1,手根管症候群
2,肘部管症候群
3,頸椎疾患
1,手根管症候群とは?

手根管症候群の症状としては、中指、薬指の中指側、人差し指、親指のしびれが特徴です。特に中指のしびれが多い印象があります。また知覚障害(さわった感じが異常)があることがあります。しびれは特に朝方に強くなる傾向があり、手を振ると少し楽になる(Flick sign)ようです。
長期にわたってしびれを我慢していると、母指球筋(親指のつけねと手首の中間の筋肉)がやせてきます(萎縮といいます)。母指球筋はものをつまむのに大切な筋肉ですので、萎縮が進んでしまうと、ものがつまみにくくなります。

↑のように親指と人差し指、中指、薬指で○をつくってものをつまむことがやりにくくなります(または力が入らない、パーフェクトO(オー)ができない)。
このためものをつまむときは親指の横側を使ってものをつまむようになります(サイドピンチ)↓。パーフェクトO(オー)ではなく涙(ティアドロップ)のように見えるのでティアドロップサインと呼ばれています。

なりやすい方ですが、中年から老年期の女性が圧倒的に多いです。
また妊娠中や授乳されている女性(ダッコで正中神経を圧迫する姿勢をとるため)、さらに手をよく使う職業(PCを使う方にも多いです)、血液透析、糖尿病の方にも多いです。
検査は上記の症状があった場合、ファーレンテスト(Phalen test↓)が行われます。これは手関節を1分間掌屈させ、手指のしびれが増悪する場合、陽性とします。
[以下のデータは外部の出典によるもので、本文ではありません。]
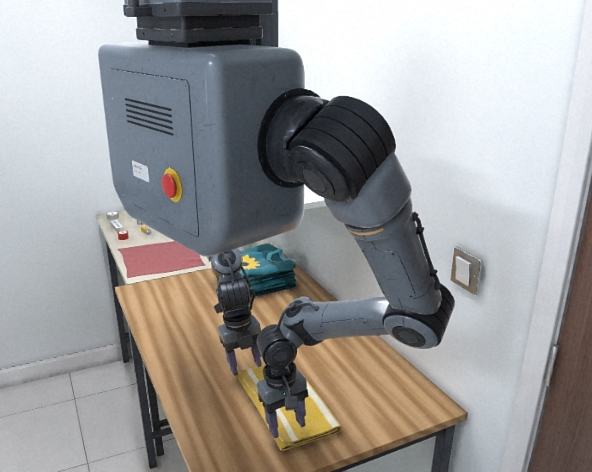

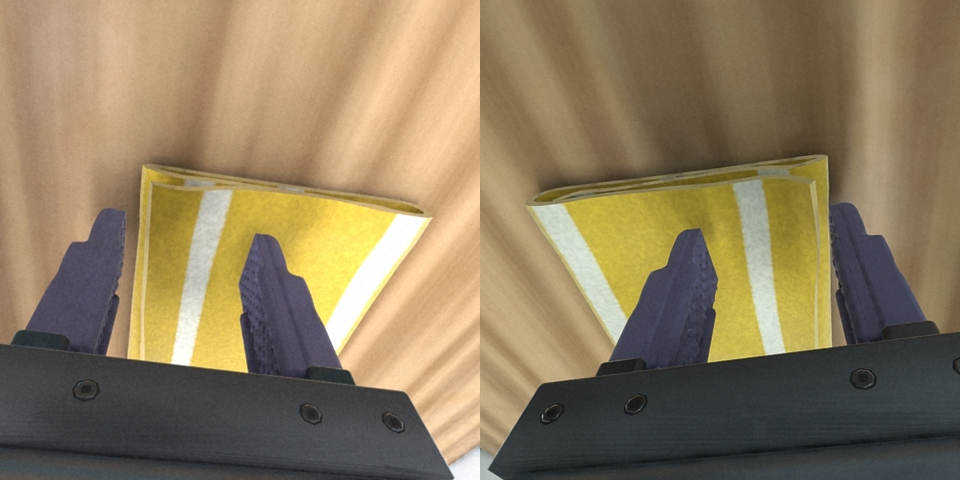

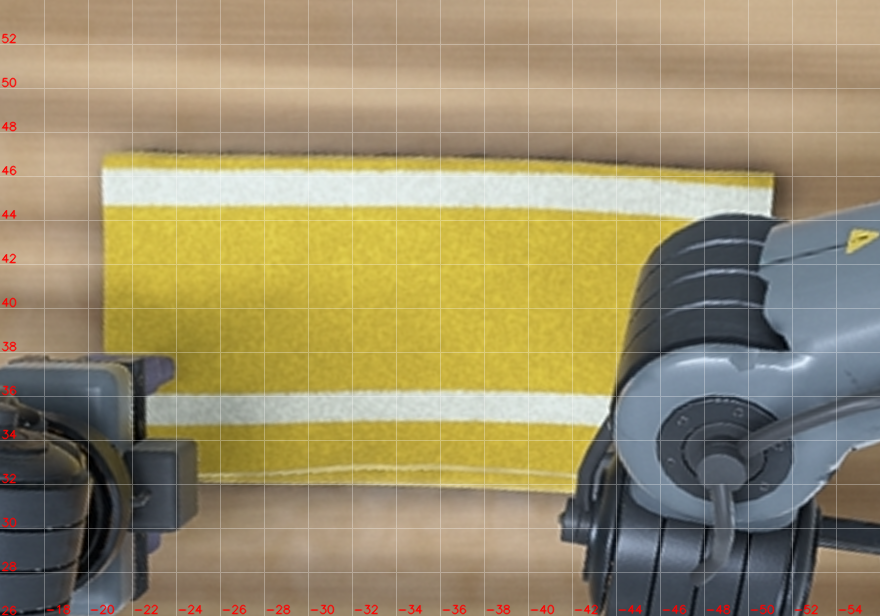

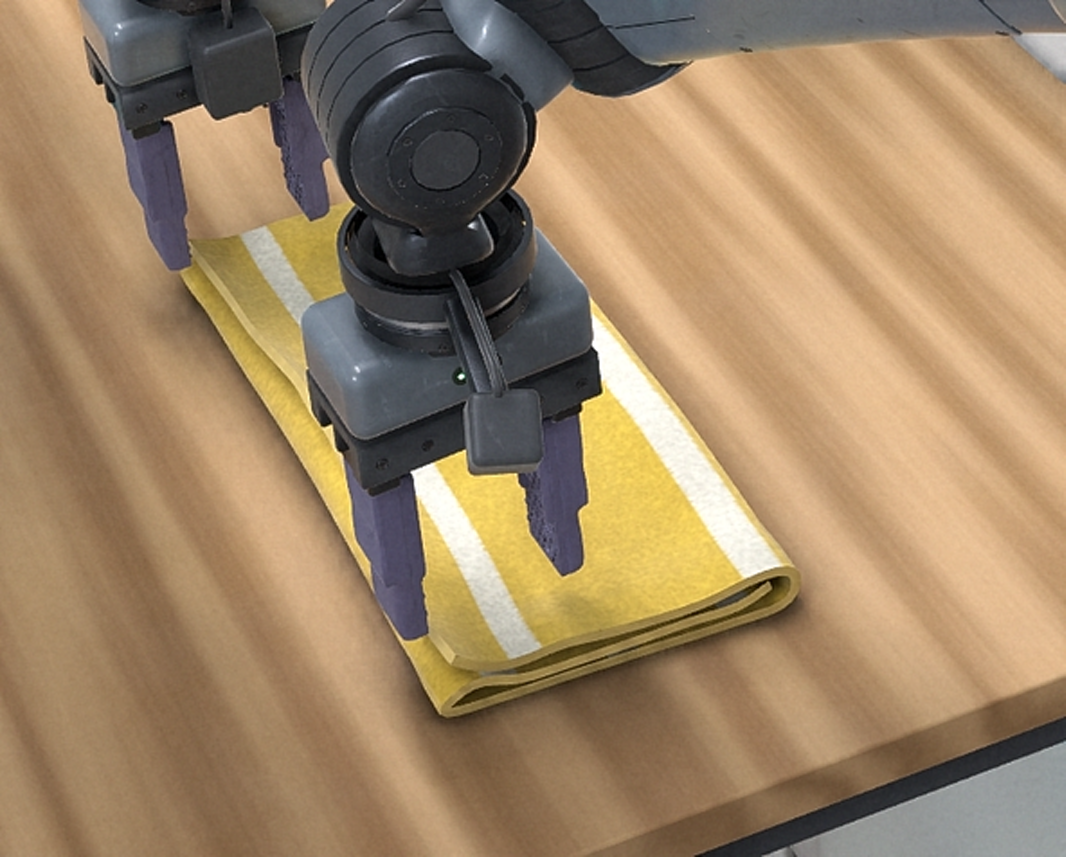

治療は、しびれが軽度で母指球筋の萎縮がない場合は、手根管内に注射をしたり、装具で安静を保ったりもします。
手術は母指球筋に明らかな萎縮を認めたとき、しびれのために日常生活や睡眠障害が出る場合、長期にわたるしびれの場合、手術治療がお勧めできます。
手術治療は手根管より指がわに2~3cm程度の切開を加えて、原因の一つである横手根靱帯を切離する方法です(小切開法、約15分くらい)。また、母指球筋の明らかな萎縮があり、Perfect O sagnができず、lつまむ力が弱い場合、別な件を移行して再建する場合があります(腱移行法)。

上記、横手根靱帯を切離します。母指球筋の再建は主に長掌筋腱と手掌腱膜を使った方法がありますが、詳細は割愛します。最近は内視鏡を用いた治療も行われています。